The Census Bureau has looked at this question, and our research shows that a voluntary survey would reduce the self-response rates significantly. To make up the shortfall, we would have to increase the number of households surveyed and conduct much more in-person follow-up, at an additional cost of more than $90 million annually. If we were not able to increase the number of households surveyed, we would collect much less data and accuracy would decrease due to increased sampling variation. This would disproportionately affect the accuracy of the results that we produce for many small areas and small population groups throughout the nation.

Pritzker told the subcommittee that the Census Bureau, a part of the Department of Commerce, respects the privacy and the time of its citizen respondents, who are providing important information used by businesses, non-governmental organizations, and nearly all local, state and federal agencies. “It’s the only source of data for many small and rural communities,” she continued. “If the ACS were no longer available or no longer used, there’s about 60 million Americans that we would not be collecting data on except during the Census period.”

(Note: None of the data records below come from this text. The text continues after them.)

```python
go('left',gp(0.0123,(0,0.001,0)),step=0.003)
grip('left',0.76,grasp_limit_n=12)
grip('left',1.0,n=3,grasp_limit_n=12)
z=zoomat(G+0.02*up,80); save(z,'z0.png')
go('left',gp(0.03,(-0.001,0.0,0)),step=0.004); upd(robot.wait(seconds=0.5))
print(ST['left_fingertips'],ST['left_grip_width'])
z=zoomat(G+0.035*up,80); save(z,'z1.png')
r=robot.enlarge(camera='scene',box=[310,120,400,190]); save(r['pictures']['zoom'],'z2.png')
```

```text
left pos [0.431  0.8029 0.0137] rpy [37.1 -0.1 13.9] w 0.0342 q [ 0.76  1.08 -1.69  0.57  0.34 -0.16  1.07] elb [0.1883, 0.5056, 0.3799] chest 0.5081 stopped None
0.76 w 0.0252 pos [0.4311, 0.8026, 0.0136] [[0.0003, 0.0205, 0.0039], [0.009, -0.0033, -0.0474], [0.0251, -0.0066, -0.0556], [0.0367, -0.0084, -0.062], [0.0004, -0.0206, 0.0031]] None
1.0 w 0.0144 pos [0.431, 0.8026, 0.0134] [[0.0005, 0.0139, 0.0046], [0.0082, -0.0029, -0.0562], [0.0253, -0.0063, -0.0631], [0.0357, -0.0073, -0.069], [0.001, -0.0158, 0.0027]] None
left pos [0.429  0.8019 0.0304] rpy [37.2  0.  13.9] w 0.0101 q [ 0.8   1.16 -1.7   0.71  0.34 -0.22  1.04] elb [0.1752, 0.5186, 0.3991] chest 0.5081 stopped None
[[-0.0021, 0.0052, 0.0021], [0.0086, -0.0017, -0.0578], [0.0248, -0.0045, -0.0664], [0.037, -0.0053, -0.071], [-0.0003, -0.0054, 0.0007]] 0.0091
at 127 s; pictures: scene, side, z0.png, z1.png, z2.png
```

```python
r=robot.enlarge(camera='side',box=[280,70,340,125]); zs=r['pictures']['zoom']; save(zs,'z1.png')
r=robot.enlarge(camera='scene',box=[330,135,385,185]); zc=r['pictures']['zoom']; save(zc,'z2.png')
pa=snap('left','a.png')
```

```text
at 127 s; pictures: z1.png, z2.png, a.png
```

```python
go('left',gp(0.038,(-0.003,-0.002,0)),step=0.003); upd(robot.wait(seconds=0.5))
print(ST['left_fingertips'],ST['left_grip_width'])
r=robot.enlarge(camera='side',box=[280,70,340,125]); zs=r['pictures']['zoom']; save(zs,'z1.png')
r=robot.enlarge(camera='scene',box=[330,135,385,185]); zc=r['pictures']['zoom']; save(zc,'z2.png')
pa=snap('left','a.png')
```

She added that the ACS received “a complete, top-to-bottom examination” last year that touched on questions such as what are the sources of information, how frequently are individuals queried, can the inquiries be less frequent but still reliable, and can questions be deleted to make it shorter? Pritzker said the results are being analyzed now, and should be available by the end of the current fiscal year. (But even seemingly minor changes can perturb social scientists, who are major users of ACS data.)

Culberson also told the secretary point blank that the Census Bureau would not be getting the full $1.5 billion funding requested by the administration this year, nor will likely receive the $13 billion total estimated between now and the 2020 Census.

“We simply do not have $13 billion to spend on the Census,” he said; such parsimony when it comes to the Census, like the attacks on the ACS, is also routine.

Then he added, “A straightforward way to save money is to use other branches of the government to provide some of that data.”

He added helpfully, “So many other of the questions that are asked in that long census form could be obtained from the Internal Revenue Service.”

“One of the major efforts that we have with the 2020 Census is the use of what we call administrative records,” Pritzker said, adding that to take advantage of those other sources the bureau needed to test the efficacy of the new approach, and have that nailed down two or three years before actually engaging in the census. “That’s why our request is so significant this year – it’s very much about testing.”

Without the testing, she said, many money-saving efforts to automate will have to be sidelined in favor of the extensive house-to-house surveying familiar in the past – “which seems ridiculous in a digital world.”

Culberson then asked – repeatedly – if the bureau was using IRS data. Pritzker answered –repeatedly –that the agency anticipated using whatever government data that was legally available. Culberson then circled back to his earlier suggestion, which hadn’t been yet validated with an affirmative answer: “I’m also concerned about whether privacy advocates are aware that you might be using IRS records with the problems the IRS has had recently about targeting people.”

“Privacy,” responded Pritzker, “is something we at the Census and at the Department of Commerce take very, very seriously.”